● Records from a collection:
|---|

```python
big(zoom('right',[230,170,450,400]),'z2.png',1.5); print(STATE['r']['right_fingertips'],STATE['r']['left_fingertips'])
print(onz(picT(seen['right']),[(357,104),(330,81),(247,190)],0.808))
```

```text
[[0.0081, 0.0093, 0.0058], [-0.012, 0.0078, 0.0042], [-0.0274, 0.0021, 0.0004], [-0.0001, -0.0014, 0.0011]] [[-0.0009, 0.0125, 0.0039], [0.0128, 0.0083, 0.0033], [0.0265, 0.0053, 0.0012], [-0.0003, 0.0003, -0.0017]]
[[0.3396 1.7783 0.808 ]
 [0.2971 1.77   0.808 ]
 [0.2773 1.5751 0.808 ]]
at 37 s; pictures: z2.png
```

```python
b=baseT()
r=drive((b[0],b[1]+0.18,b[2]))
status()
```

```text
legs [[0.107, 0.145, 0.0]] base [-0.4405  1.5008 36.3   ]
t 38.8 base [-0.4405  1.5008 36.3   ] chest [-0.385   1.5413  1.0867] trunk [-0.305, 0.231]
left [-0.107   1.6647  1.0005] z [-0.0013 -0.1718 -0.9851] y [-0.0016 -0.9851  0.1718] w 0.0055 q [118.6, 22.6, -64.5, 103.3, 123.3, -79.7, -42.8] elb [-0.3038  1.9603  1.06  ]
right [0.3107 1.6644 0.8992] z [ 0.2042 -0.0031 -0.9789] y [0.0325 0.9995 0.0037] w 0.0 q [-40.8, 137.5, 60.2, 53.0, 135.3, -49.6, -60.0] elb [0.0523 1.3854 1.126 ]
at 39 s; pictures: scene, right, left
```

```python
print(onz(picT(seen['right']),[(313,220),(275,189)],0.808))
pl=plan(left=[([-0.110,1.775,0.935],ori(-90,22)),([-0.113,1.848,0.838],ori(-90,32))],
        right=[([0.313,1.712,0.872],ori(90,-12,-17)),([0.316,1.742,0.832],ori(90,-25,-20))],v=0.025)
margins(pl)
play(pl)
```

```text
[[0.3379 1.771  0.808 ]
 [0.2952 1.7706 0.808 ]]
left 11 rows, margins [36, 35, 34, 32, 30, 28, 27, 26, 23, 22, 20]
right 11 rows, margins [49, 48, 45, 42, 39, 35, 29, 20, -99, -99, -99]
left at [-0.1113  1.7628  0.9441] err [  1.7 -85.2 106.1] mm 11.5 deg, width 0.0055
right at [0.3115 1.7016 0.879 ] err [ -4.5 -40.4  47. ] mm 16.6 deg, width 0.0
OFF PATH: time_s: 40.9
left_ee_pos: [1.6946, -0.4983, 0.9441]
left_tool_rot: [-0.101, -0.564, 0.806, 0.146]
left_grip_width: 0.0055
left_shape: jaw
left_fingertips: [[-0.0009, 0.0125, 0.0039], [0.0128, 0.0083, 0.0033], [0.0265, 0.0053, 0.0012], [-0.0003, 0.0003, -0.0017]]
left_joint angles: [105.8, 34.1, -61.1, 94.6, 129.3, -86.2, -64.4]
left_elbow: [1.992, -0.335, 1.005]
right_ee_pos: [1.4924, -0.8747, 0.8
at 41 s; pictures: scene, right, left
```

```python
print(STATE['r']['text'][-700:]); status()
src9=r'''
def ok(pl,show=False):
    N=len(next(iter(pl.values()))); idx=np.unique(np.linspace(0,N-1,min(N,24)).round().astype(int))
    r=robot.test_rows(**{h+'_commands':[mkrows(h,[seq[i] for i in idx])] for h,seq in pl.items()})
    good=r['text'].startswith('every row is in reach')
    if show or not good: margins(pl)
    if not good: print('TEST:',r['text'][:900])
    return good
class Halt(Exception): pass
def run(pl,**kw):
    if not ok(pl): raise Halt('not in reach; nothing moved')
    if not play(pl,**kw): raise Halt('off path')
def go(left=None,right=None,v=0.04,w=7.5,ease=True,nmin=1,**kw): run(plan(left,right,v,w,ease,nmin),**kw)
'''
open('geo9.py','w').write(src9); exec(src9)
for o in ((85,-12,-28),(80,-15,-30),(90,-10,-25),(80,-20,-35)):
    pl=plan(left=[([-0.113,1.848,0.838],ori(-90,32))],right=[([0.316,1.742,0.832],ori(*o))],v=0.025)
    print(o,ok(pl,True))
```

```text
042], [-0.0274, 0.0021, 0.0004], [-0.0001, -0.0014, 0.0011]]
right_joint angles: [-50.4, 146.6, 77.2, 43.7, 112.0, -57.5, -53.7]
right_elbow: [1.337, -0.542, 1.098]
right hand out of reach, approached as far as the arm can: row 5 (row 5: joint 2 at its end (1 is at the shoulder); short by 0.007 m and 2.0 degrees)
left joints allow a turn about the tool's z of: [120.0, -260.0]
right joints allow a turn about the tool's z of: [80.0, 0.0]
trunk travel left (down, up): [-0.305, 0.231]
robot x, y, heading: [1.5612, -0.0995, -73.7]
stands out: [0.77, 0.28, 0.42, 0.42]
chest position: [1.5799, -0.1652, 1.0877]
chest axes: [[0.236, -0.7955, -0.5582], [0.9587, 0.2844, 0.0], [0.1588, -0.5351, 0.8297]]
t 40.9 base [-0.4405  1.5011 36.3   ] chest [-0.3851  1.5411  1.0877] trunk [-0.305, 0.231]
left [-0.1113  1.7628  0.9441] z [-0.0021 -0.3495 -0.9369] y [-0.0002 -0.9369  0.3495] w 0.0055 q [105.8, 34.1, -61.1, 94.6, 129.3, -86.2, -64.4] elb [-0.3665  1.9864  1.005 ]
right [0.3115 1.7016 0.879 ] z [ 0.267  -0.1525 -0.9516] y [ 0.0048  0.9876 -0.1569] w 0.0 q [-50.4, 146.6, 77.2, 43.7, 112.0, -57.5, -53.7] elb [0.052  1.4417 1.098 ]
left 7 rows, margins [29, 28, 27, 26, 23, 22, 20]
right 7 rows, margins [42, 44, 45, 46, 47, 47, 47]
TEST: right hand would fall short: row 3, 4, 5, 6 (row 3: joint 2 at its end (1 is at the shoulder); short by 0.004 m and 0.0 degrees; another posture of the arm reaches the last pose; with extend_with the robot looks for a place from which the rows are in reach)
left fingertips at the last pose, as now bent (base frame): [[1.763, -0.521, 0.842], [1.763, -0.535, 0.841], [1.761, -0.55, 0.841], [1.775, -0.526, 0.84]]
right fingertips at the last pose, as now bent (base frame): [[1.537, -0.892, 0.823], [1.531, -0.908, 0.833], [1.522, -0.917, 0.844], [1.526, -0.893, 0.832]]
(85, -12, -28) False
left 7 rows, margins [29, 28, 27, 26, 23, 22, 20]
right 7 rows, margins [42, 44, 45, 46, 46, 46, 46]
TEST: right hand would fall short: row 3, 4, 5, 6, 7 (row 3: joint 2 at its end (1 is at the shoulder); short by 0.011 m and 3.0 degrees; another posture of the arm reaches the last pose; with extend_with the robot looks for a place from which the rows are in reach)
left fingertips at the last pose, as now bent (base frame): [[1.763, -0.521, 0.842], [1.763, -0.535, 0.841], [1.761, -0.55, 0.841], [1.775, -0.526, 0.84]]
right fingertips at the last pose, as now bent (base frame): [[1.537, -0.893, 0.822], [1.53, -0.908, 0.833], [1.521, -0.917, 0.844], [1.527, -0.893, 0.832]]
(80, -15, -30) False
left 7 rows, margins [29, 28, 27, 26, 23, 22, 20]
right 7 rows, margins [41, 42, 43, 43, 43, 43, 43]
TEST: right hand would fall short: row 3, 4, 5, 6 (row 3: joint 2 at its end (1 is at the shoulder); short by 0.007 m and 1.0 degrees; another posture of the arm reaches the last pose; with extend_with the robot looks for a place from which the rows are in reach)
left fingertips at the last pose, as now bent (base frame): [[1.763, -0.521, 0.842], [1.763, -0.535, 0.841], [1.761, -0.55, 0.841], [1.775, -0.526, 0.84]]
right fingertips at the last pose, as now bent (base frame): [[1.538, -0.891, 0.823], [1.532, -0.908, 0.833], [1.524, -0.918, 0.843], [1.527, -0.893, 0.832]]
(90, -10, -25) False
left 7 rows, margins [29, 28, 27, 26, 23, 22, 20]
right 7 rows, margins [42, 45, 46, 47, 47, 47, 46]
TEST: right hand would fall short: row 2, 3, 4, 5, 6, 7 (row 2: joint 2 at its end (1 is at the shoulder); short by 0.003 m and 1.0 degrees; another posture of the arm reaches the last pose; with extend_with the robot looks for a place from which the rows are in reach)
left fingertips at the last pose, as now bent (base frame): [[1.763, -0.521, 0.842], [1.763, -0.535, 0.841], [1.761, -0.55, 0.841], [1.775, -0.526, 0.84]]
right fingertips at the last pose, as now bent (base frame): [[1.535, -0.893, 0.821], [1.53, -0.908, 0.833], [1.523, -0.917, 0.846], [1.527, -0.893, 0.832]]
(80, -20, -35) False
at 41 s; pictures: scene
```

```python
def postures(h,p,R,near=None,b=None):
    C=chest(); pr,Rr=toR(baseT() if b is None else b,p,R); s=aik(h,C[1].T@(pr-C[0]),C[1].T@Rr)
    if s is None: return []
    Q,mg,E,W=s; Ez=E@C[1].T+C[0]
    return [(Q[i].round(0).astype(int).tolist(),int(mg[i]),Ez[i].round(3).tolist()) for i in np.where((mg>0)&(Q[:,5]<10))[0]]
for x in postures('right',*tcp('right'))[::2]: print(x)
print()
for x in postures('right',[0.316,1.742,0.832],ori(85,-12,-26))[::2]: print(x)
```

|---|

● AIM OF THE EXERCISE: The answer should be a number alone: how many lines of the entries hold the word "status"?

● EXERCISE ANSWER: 2